MENGIDAP penyakit diabetes mellitus bukanlah berarti kiamat dalam kehidupan Anda. Meskipun tidak dapat sembuh, penderita diabetes (diabetesi ) sebenarnya tetap dapat menikmati hidup secara normal termasuk mengonsumsi berbagai jenis makanan, kendati harus disesuaikan kebutuhan kalori.

Menurut Prof. Slamet Suryono MD, Ketua Pusat Penelitian Diabetes dan Lemak RSCM/FKUI, dahulu sempat berkembang mitos bahwa hidup dengan penyakit diabetes merupakan suatu penderitaan yang menyiksa.

Penderita biasanya harus menjalani diet ketat dengan pantangan makanan manis. Gula dan bumbu pada makanan juga dihindari, sehingga kerap kali menu untuk diabetesi sering berbeda. Mitos-mitos tersebut, kata Prof Slamet, tidaklah berlaku karena penderita diabetes sebenarnya dapat mengonsumsi makanan apapun, kendati porsinya harus tetap diperhatikan.

"Dulu, ada mitos diabetesi tak boleh makan enak. Harus makan kentang, tak boleh menyentuh gula, makan terpisah dari keluarga. Tidak demikian lagi sekarang, semua dibolehkan tetapi dengan takaran tertentu," ungkap Prof. Slamet.



Pada prinsipnya, lanjut mantan Presiden Federasi Perkumpulan Endokrinologi ASEAN ini, pengidap diabetes dapat hidup normal asalkan mau menjalani empat modalitas utama yang tak dapat dipisahkan. Empat modalitas tersebut adalah mengikuti penyuluhan agar paham dan mandiri mengatasi diabetes, mengatur pola makan, melakukan olahraga teratur dan terapi obat-obatan.

Seorang diabetesi, ujar Prof Slamet, bahkan sebenarnya tidak memerlukan obat-obatan bila ia mampu disiplin memantau kadar gula darahnya dan mengontrol melalui pengaturan makan dan olahraga teratur.

"Obat-obatan itu adalah modalitas yang terakhir. Baru diperlukan bila gagal dengan pengaturan makan dan olahraga. Yang harus diingat pula, obat-obatan tidak untuk menggantikan pengaturan makanan dan olahraga teratur," ujar Prof Slamet.

Ia meyakinkan, bila dilakukan secara disiplin, benar dan teratur, upaya diet dan olahraga saja sebenarnya sudah mampu menurunkan kadar gula darah secara signifikan pada penderita diabetes.
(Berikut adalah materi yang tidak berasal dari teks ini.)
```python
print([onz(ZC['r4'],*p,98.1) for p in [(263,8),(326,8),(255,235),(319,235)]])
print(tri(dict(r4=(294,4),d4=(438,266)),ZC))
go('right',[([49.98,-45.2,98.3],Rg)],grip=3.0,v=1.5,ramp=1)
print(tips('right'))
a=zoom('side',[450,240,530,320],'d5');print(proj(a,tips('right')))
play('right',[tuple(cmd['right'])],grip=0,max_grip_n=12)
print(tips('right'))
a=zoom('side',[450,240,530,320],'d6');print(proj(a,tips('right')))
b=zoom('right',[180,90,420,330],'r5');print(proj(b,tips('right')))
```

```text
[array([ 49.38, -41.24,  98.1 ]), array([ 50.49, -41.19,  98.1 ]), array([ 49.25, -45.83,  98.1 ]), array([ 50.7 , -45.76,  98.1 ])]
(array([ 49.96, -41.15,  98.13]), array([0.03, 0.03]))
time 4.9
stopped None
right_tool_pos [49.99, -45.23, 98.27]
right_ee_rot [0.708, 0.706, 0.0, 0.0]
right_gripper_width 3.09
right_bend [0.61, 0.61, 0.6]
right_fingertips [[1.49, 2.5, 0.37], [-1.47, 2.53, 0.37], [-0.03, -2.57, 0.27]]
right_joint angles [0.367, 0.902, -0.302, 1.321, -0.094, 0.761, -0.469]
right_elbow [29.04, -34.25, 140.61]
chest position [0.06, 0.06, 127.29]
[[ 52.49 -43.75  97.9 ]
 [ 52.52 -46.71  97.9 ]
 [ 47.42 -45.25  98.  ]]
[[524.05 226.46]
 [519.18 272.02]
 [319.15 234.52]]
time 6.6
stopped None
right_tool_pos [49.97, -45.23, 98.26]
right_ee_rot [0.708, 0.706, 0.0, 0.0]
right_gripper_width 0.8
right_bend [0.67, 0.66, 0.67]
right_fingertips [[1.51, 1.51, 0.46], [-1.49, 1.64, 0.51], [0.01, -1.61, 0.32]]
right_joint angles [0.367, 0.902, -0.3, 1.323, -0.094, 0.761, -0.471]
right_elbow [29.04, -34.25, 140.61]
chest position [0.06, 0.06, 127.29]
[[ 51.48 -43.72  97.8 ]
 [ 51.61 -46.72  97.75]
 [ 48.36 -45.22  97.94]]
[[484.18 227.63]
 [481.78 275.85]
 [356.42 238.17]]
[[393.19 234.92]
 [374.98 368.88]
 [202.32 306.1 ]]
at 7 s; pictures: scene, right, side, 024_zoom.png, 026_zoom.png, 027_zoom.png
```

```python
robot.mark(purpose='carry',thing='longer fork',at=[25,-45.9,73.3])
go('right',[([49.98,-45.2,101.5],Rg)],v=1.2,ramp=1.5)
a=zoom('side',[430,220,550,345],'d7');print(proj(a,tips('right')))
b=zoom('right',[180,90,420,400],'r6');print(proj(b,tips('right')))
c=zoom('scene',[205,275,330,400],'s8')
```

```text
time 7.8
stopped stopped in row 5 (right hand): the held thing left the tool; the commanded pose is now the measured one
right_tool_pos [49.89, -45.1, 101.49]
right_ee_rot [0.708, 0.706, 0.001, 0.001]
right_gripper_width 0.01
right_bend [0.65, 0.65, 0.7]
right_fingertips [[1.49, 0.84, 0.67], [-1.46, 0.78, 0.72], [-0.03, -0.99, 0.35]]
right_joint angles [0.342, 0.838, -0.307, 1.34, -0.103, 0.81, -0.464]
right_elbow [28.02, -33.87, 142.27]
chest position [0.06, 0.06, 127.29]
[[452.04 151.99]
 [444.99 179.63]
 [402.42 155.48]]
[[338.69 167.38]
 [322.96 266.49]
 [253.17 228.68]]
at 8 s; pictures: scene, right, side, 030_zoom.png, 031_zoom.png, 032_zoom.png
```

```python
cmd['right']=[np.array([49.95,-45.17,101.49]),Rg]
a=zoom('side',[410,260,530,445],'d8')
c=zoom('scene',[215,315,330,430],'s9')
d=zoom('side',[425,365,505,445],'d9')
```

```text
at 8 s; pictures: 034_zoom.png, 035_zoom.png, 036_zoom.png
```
"Pokoknya bila diet dan olahraga dilakukan secara ketat dan baik, gula darah pasien akan menurun dalam dua minggu. Dalam dua pekan sudah kelihatan, lebih lama lagi lebih baik. Jadi yang diperlukan adalah konsistensi," tegasnya.

Dengan terapi obat, gula darah penderita memang dapat diturunkan lebih cepat ketimbang pengaturan makan dan olahraga. Tetapi yang biasanya kemudian terjadi adalah mereka menjadi ketergantungan terhadap obat.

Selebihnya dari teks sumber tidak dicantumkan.